I just finished reading the Karnataka High Court judgement. I am a slow reader, hence it took me a while. Based on my limited grasp of legalese, the foremost thing that stood out for me is that this judgement has asserted the need for investors’ approval as a pre-requisite to the winding up of an open-end scheme. Unfortunately, investors are not guaranteed the best, or even a good outcome. And for some investors, there is also the possibility of more delay in their plight being resolved.
The single most sacred right of an investor in an open-end fund is to be able to redeem his/her investments at fair value, and at will. I believe that this is a right that every fund house, and indeed SEBI, should seek to preserve at all cost. Seen from that angle, the decision to wind up 6 schemes, especially the way it played out, represents a joint failure on the part of Franklin Templeton (FT) and SEBI in that it robbed investors of their right to redeem at will. The one saving grace about this decision was that it was better than doing a fire sale of the securities.
As for the legal petitions, they may well have been with the best of intentions, but it seems that the plight of the investors was never a matter of direct consideration before the court. Instead, it appears that the lawyers of the petitioners were more keen to argue about technical aspects of the mutual fund regulations, about the role of SEBI, and about the legality of the actions of FT AMC and the trustees of the affected schemes.
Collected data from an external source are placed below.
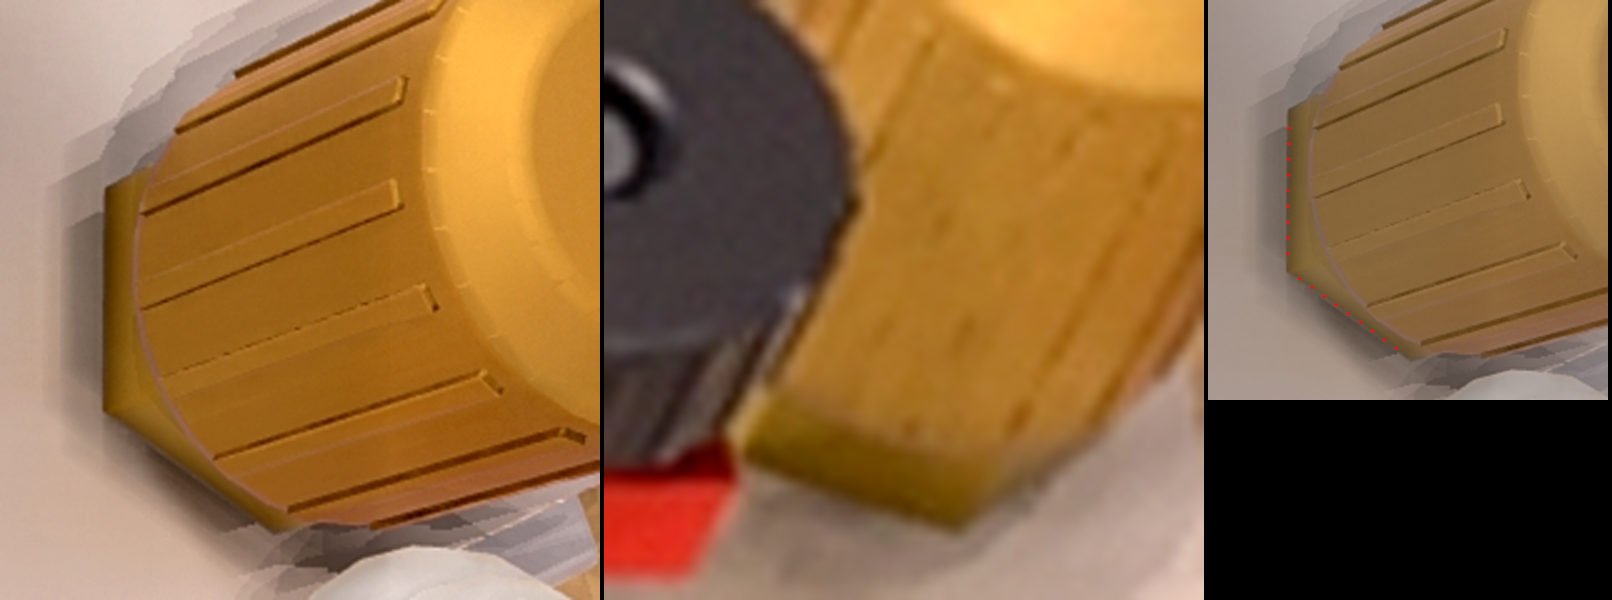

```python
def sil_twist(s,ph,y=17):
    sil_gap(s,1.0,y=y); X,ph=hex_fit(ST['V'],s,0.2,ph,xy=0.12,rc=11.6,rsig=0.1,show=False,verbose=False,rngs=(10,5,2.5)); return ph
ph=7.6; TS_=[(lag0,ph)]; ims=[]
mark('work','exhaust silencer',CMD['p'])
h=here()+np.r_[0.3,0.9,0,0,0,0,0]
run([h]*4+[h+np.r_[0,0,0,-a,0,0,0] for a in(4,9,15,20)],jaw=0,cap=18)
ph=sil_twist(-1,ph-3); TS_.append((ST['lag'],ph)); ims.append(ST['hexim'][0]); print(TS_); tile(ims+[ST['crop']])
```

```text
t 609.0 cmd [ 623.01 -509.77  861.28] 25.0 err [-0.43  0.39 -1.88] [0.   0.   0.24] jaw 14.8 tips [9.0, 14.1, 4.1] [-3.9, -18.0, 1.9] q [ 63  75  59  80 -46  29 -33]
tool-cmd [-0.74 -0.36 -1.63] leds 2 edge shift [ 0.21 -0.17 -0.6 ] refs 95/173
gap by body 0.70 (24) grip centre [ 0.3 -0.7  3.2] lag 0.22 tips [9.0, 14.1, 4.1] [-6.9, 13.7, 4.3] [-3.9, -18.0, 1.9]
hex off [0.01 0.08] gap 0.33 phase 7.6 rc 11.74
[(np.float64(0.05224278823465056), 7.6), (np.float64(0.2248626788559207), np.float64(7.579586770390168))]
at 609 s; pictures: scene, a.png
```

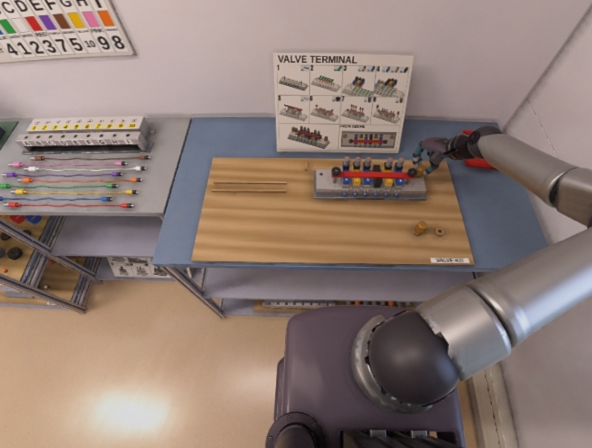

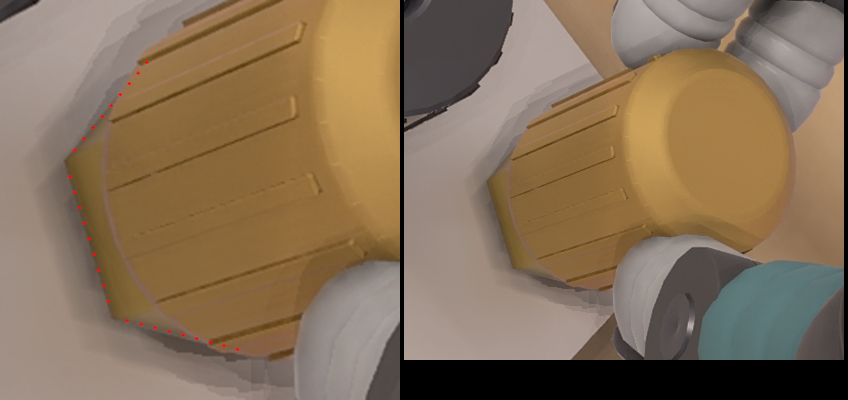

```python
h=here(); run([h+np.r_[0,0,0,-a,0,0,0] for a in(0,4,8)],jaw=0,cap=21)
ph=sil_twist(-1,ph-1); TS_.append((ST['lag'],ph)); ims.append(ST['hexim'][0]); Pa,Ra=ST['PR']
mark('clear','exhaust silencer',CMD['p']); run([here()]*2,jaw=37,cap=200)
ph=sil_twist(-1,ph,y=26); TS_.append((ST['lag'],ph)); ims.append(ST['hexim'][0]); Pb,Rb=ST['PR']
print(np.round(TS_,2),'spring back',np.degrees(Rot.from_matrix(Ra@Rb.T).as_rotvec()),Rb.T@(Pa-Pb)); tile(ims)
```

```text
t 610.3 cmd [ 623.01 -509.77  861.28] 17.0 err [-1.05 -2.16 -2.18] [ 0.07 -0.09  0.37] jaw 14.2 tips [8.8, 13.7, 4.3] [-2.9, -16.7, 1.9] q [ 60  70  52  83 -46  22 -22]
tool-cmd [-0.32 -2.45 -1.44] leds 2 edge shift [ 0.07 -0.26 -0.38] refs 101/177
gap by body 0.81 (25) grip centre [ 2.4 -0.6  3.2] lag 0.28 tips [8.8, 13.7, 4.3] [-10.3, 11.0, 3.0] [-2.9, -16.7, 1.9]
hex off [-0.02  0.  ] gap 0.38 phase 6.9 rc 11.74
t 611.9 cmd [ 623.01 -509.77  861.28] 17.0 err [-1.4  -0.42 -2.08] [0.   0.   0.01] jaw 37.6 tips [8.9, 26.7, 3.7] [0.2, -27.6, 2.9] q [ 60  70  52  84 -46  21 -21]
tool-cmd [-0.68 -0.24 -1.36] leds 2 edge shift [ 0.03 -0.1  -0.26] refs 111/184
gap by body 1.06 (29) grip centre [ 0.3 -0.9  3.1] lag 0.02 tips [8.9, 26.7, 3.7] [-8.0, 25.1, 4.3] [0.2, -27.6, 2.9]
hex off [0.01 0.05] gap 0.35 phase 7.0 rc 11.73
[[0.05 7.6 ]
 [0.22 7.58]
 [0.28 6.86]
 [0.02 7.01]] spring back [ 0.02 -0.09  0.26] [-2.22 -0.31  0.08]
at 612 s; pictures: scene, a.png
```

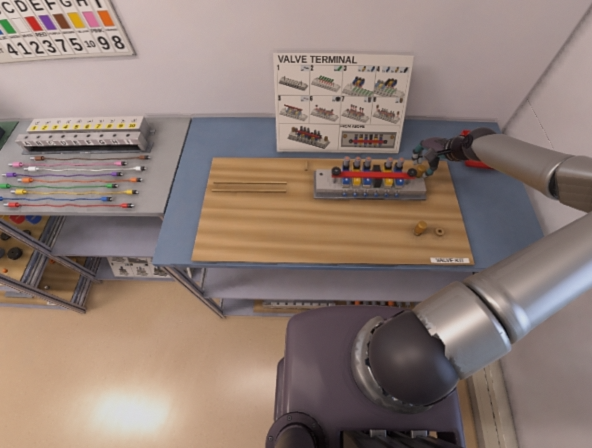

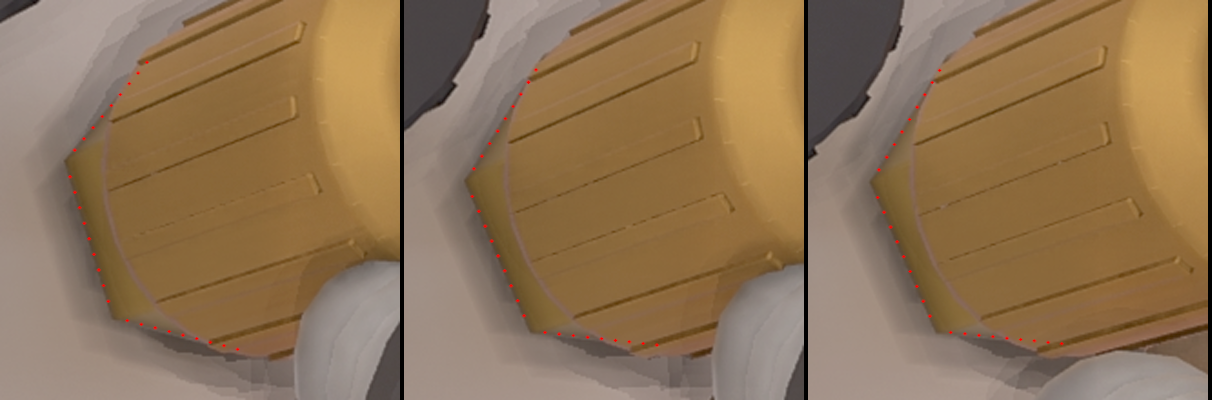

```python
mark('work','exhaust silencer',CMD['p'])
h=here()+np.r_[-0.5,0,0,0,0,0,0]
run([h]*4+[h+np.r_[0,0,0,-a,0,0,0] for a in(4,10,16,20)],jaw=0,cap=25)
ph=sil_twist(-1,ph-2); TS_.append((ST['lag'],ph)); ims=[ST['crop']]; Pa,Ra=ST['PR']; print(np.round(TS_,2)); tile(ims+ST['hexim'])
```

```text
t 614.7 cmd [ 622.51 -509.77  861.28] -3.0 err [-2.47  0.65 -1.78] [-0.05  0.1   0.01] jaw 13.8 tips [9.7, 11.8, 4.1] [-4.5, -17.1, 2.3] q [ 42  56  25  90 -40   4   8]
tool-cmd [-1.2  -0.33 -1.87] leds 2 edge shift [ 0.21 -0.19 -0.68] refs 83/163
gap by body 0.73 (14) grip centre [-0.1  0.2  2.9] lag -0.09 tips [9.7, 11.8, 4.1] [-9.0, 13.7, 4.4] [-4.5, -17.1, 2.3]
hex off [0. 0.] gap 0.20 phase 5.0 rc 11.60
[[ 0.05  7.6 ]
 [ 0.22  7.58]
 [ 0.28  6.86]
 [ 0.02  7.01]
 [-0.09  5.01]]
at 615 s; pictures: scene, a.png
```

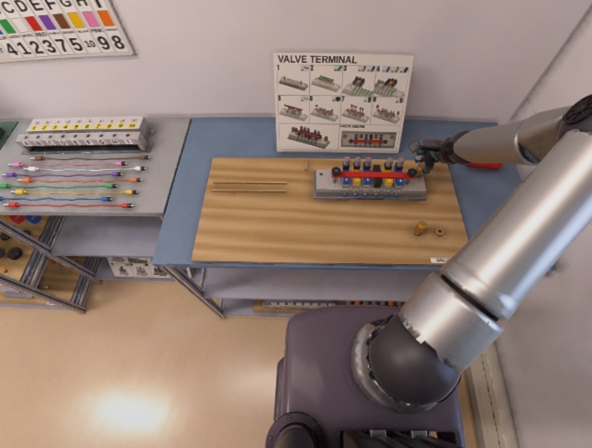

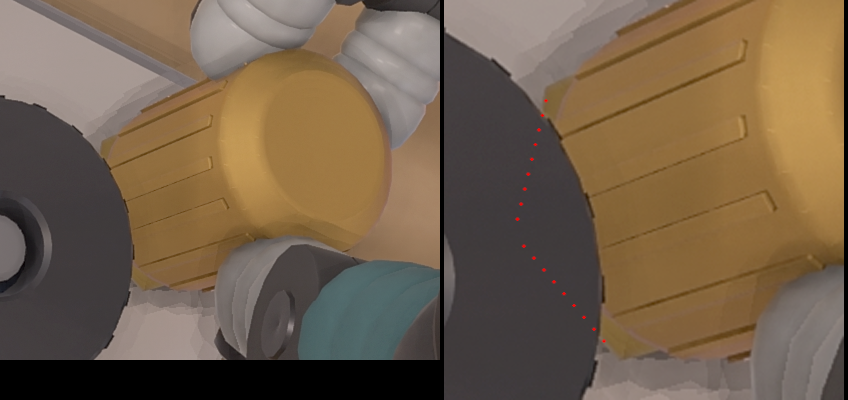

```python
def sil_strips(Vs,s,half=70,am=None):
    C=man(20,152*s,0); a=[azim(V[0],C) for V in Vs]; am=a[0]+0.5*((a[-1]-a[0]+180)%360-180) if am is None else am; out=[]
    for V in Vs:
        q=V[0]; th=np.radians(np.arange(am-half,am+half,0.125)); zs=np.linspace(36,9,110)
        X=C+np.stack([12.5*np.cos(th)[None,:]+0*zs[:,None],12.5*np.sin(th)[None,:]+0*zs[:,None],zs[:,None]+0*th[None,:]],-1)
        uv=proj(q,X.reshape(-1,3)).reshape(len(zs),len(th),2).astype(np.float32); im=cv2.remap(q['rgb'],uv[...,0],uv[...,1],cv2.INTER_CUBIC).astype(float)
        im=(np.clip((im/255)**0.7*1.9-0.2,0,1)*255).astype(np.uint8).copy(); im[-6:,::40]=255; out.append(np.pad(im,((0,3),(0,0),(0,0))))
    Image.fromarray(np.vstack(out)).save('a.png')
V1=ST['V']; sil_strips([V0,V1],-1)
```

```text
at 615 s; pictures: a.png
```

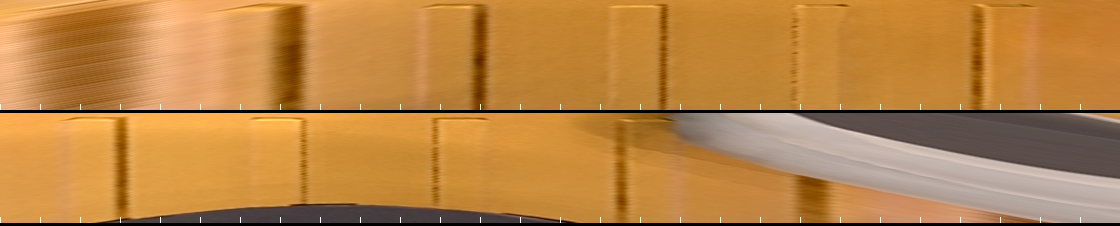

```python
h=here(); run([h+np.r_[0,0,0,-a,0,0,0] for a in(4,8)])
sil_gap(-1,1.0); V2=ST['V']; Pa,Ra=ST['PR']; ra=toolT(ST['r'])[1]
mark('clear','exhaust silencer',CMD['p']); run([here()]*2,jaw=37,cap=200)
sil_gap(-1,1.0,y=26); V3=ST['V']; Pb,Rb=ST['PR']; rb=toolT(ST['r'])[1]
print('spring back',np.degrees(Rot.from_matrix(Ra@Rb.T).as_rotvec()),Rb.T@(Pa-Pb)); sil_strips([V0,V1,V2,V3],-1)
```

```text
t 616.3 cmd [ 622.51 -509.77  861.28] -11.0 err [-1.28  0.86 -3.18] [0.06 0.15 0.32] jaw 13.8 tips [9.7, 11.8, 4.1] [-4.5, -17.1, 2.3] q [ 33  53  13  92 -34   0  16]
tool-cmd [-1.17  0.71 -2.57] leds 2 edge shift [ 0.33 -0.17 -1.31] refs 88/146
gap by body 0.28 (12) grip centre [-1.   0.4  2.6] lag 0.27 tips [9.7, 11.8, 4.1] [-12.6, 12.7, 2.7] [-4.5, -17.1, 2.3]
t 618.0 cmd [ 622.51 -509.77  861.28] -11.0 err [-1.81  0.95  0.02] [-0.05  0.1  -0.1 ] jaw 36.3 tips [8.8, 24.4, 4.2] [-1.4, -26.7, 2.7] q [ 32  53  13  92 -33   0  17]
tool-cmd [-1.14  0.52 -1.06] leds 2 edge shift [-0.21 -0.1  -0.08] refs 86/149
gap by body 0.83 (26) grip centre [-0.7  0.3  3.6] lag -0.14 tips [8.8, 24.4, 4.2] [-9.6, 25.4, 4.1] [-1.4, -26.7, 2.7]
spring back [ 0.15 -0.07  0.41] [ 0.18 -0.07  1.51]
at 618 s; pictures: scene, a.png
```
However, in this judgement, I see one bright spot. I see the court’s criticism of SEBI as a positive, that allows it a free reign to do whatever it thinks is right, for the sake of protecting investors. Add to that the fact that the court did not allow the course of action chosen by FT to go ahead, even if on a technicality. Put together, these two things, in my humble opinion and limited understanding, provide FT and SEBI a way to go back to the drawing board and think about a better course of action than the one previously chosen.
I think it is imperative for them to do so, for investors to have faith in the open-end structure that is the lifeline of most mutual fund investors. It is convenient to dismiss this episode, as some have, as a one-off incident that affected investors in a single fund house. It is easy to say that this was triggered by the hubris and overconfidence of a single CIO. None of that can wish away the possibility of similar events happening again. More importantly, none of that can take away the fact that what happened is a deep tragedy for investors, and one whose memory is likely to persist for a long, long time.
When disaster strikes in the real world (or rather, outside the financial world), we hear of ex-gratia payments made to the affected. Not for a minute am I suggesting that we have something similar for financial disasters. But it’s worth considering why such payments happen. In my view, those payments are a tacit acknowledgement that such disasters are, first and foremost, a tragedy, and should be treated as such, and that the cause and attribution can be analyzed later. I would urge FT and SEBI, and indeed all of us, to look at what has happened in the same way.
Special thanks to Robin Jehangir for his invaluable inputs.